Disfruté con la experiencia. La plataforma Zoom no nos dio ningún
problema. Pudimos crear cinco salas para el diálogo por grupos, que combinamos
con la exposición por mi parte y el foro abierto a todos. Me parece evidente
que en este terreno no vamos a retroceder. Hemos visto las enormes
posibilidades que nos brinda la tecnología. ¿Quién nos iba a decir hace unos
pocos años que podríamos realizar un curso con gente de diversos países sin
movernos de nuestra casa? La pregunta que me hago es: ¿Bastan algunos cambios (por
llamativos que sean) en la manera de trabajar, comunicarnos o divertirnos para asegurar de
que nos hemos convertido?

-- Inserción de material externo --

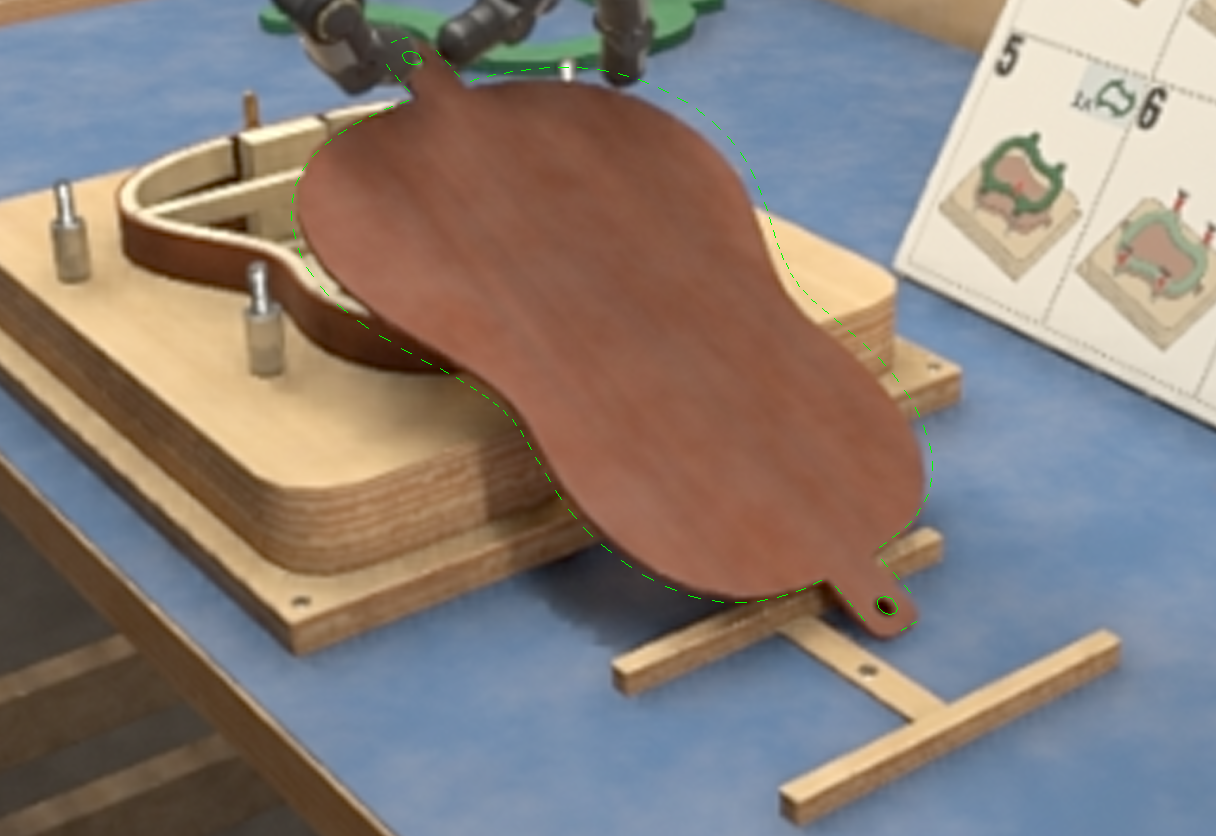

El rabino judío Manis Firedman esperaba que la
pandemia fuera la oportunidad de corregir el rumbo de la humanidad. El escritor
francés Michel Houellebecq, por el contrario, sostenía que seguiremos viviendo
en el mismo mundo de antes, pero
un poco peor.
¿Por qué es tan difícil
la conversión? La respuesta más obvia es porque hay en juego enormes intereses.

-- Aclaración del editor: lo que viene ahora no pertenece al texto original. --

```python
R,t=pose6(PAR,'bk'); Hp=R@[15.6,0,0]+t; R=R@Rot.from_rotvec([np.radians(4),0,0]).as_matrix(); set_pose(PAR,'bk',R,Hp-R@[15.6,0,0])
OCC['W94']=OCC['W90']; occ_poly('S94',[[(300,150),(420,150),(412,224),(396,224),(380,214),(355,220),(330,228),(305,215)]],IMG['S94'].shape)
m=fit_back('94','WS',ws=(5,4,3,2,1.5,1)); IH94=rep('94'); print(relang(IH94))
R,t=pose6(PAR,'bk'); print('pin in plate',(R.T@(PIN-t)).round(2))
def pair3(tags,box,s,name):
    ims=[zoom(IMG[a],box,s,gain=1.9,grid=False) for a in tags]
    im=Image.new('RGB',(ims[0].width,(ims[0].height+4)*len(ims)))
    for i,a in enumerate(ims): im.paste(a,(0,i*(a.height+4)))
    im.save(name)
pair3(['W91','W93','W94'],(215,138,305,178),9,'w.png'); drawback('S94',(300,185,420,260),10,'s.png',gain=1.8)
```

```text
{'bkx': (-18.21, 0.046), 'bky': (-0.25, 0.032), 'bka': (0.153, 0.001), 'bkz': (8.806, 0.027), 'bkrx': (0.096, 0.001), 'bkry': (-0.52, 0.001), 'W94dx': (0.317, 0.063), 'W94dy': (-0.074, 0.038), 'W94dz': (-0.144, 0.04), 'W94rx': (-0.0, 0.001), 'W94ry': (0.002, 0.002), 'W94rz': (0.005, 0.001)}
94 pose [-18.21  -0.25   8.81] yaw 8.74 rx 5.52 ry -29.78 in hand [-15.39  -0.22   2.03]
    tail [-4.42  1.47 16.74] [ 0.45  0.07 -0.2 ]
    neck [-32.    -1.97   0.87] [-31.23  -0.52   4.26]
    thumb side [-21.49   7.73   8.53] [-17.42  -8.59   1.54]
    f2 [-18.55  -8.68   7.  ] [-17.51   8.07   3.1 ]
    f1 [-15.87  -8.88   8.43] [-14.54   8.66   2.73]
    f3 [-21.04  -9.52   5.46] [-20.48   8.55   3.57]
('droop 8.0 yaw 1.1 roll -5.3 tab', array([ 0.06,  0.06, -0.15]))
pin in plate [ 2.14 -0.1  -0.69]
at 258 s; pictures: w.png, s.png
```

Quienes antes vivían en una posición de dominio y de bienestar no sienten
ninguna necesidad de cambio. Más aún, temen cualquier alteración del orden
establecido. Pero creo que hay una razón más profunda. Para que se dé un cambio
verdaderamente transformador no es suficiente con la indignación o la rabia. Se
requiere una fuerte experiencia de descubrimiento de una nueva realidad, de encuentro
con algo (o alguien) que nos fascine de tal modo que “no tengamos más remedio”
que ponernos en camino. La pandemia nos ha hecho más sensibles a lo que no nos
gusta de nuestro mundo, pero no veo que nos haya proporcionado una experiencia
de seducción y de sueño de futuro. No nos gusta un planeta contaminado, un
mundo basado en la injusticia estructural, un ritmo de vida acelerado y
estresante, una banalización de las relaciones interpersonales, un abandono de
los ancianos y las personas vulnerables… Suele haber un alto grado de acuerdo
en torno a lo que funciona mal.
¿Cuál es la alternativa? ¿Qué tipo de mundo se está
gestando en estos meses de incertidumbre? No lo sabemos. Puede ser mejor (en el
sentido, de más ecológico, más justo y fraterno, más solidario e interconectado) o puede ser
peor (es decir, más contaminante, injusto y violento). Para los cristianos,
esta especie de “noviciado mundial” que estamos viviendo podría ser la
oportunidad −largamente demorada− de tomar en serio la fe
en Dios con todas sus consecuencias prácticas. Quien experimenta que Dios Padre
es el fundamento de su vida, no puede por menos que preocuparse por todos sus
hermanos y por esta “casa común” que es el planeta Tierra. El sueño es contundente. El horizonte es claro. Pero se trata de una muy difícil conversión.
Gálatas 1,13-17
Porque habéis oído hablar de mi pasada conducta en el judaísmo: con qué
saña perseguía a la Iglesia de Dios y la asolaba, y aventajaba en el judaísmo
a muchos de mi edad y de mi raza como defensor muy celoso de las tradiciones
de mis antepasados. Pero, cuando aquel que me escogió desde el seno de mi
madre y me llamó por su gracia, se dignó revelar a su Hijo en mí para que lo
anunciara entre los gentiles, no consulté con hombres ni subí a Jerusalén a
ver a los apóstoles anteriores a mí, sino que, enseguida, me fui a Arabia, y
volví a Damasco.
[Ayer fue san Francisco de Sales. Al ser domingo, no se celebró litúrgicamente su memoria. De todos modos, yo no quiero olvidarme de un santo que me cae muy bien. Además, es el patrono de periodistas, reporteros y escritos. Este humilde Rincón participa algo de estas realidades].